Einsame Spitze: Woidke gewinnt, aber wie weiter?
Wagenknecht und das neue BSW: Eine Herausforderung für die SPD? Das Bündnis Sahra Wagenknecht mit 13,5 % der Stimmen könnte die politische Dynamik in Brandenburg verändern. Welche Rolle spielt das BSW in den Koalitionsgesprächen?
Ein Kommentar von Heike Mildner
Die Wahlbeteiligung war hoch wie nie seit der Wende. Wie sehr wird das Geampel im Bund auf die Landesebene ausstrahlen? Wie erfolgreich wird die Aufholjagd der Sozialdemokraten in ihrem ureigenen Bundesland? Sonntagskrimi einmal anders: Bereits nach der ersten Hochrechnung hatte die SPD die Nase vorn, aber nur leicht, und die Grünen lagen noch bei fünf Prozent. Am Ende nicht mehr, und auch die letzte Hoffnung der Geschrumpften, der Einzug über ein Direktmandat, erfüllte sich diesmal nicht. Diese Mandate gingen an SPD (19) und AfD (25), sie teilen das Land in Rot und Blau.

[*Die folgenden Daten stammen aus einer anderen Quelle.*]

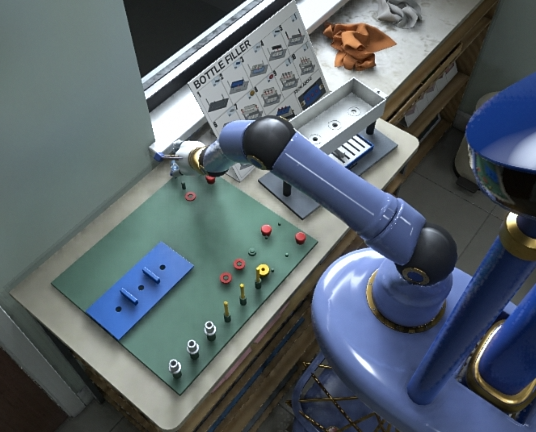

Woidke setzt alles auf eine Karte
Ministerpräsident Dietmar Woidke hatte im Wahlkampf alles auf eine Karte gesetzt: Wenn die AfD gewinnt, bin ich raus. Wollt ihr das? 30,9 % wollten das nicht, mancher wählte – unterstützt von entsprechenden Onlinetools – strategisch, um einen AfD-Sieg zu verhindern. Die ehemaligen Koalitionspartner Grüne und CDU ließen dabei genauso Federn wie Freie Wähler und Linke, die in den vergangenen fünf Jahren neben der AfD in der Opposition agierten, immer darauf bedacht, sich nicht mit der AfD gemeinzumachen.

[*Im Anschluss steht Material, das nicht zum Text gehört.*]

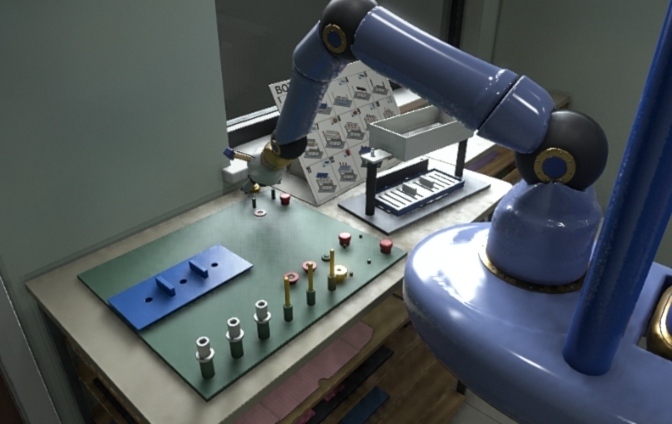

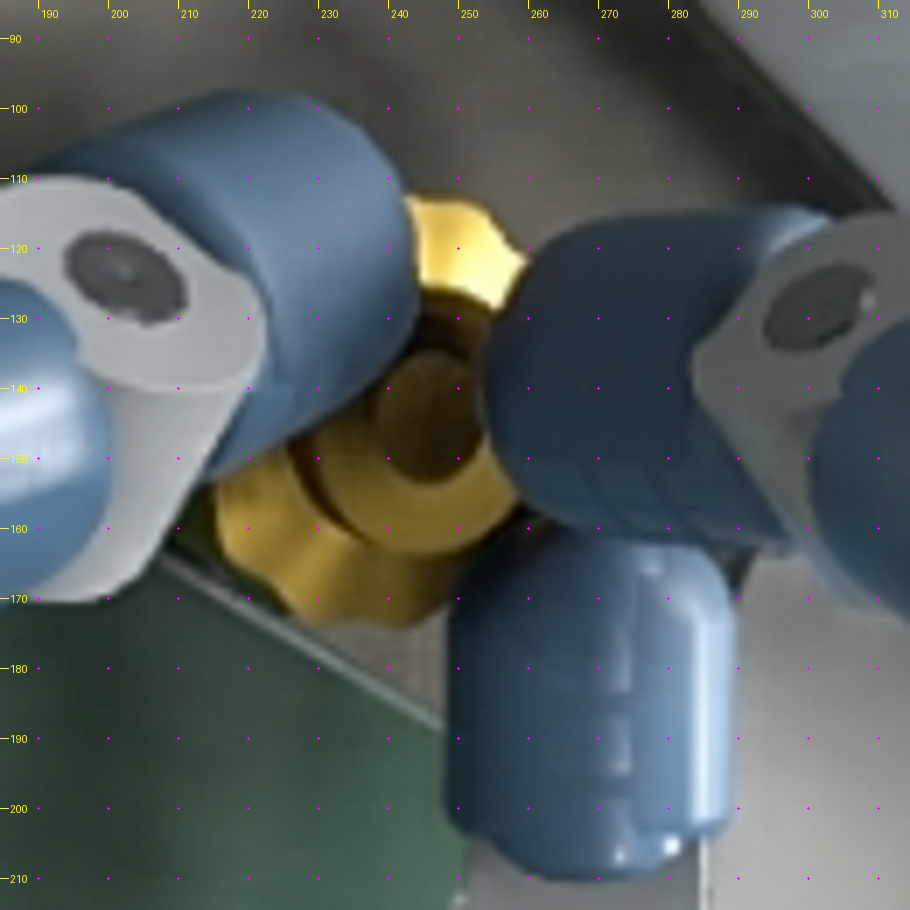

Die legte im Vergleich zu 2019 um 5,7 % zu, vertritt nun 29,2 % der Brandenburger, ist aber weiter (rechts) außen vor, allerdings durch die Sperrminorität weiter erstarkt: Künftig kann die AfD-Fraktion mit 30 Abgeordneten Gesetzesvorhaben, für die eine Zwei-Drittel-Mehrheit nötig ist, verhindern.
BSW holt 14 Sitze im Landtag
Mit dem Bündnis Sahra Wagenknecht war bei der Europawahl auch in Brandenburg ein neuer Stern am Politikhimmel aufgegangen – vielleicht auch eine Sternschnuppe, das wird sich zeigen. Bei der Landtagswahl holte das BSW jedenfalls aus dem Stand 13,5 % der Stimmen und könnte mit 14 Sitzen – zwei mehr, als die CDU bekommen hat – gemeinsam mit der SPD regieren. Die CDU hat ein Dreierbündnis bereits abgelehnt und bereitet sich auf die Oppositionsrolle vor.
SPD steht in Brandenburg für Kontinuität
Die SPD in Brandenburg steht für Kontinuität, das BSW für Veränderung. Ist es eine Blackbox, wie viele Medien behaupten? Wagenknecht formuliert sehr deutlich, was sie unter „Vernunft und Gerechtigkeit“ versteht. Die erste der fünf zentralen Forderungen des BSW ist „Frieden“, genauer: Man möge sich für ein Ende der Waffenlieferungen an die Ukraine und mehr diplomatische Impulse aussprechen. Das sei nicht Sache der Landespolitik, heißt es da schnell, als sei das BSW diesbezüglich nicht ganz auf der Höhe oder eben populistisch.
Welche Möglichkeiten die Landespolitik hat, in einer so wichtigen Frage auf den Bund Einfluss zu nehmen, ist in der Wochenendausgabe der „Berliner Zeitung“ nachzulesen. Der Bundesrat könne sich sehr wohl mit Waffenlieferungen oder US-Raketenstationierungen befassen, argumentiert die Außenpolitikexpertin des BSW, Sevim Dagdelen, das Gremium äußere sich ja auch zu den deutsch-polnischen Beziehungen.
Koalitionsgespräche: Neue Kultur im Landtag
An diesem Thema wird die SPD bei den Koalitionsgesprächen mit dem BSW nicht vorbeikommen. Und das BSW, erst Ende Mai in Brandenburg gegründet, hat eine doppelte Verantwortung: gegenüber dem Land, aber auch gegenüber seinen Wählern. Bestenfalls zieht mit dem BSW auch eine neue Debattenkultur in den Landtag ein, in der politische Gegner als solche akzeptiert werden.
Und wenn Brandenburg den Spagat zwischen Kontinuität und Veränderung hinbekommt, mache ich mir auch um die Landwirtschaft keine Sorgen, bei der SPD-Kompetenz sicher wieder mehr gefragt sein wird.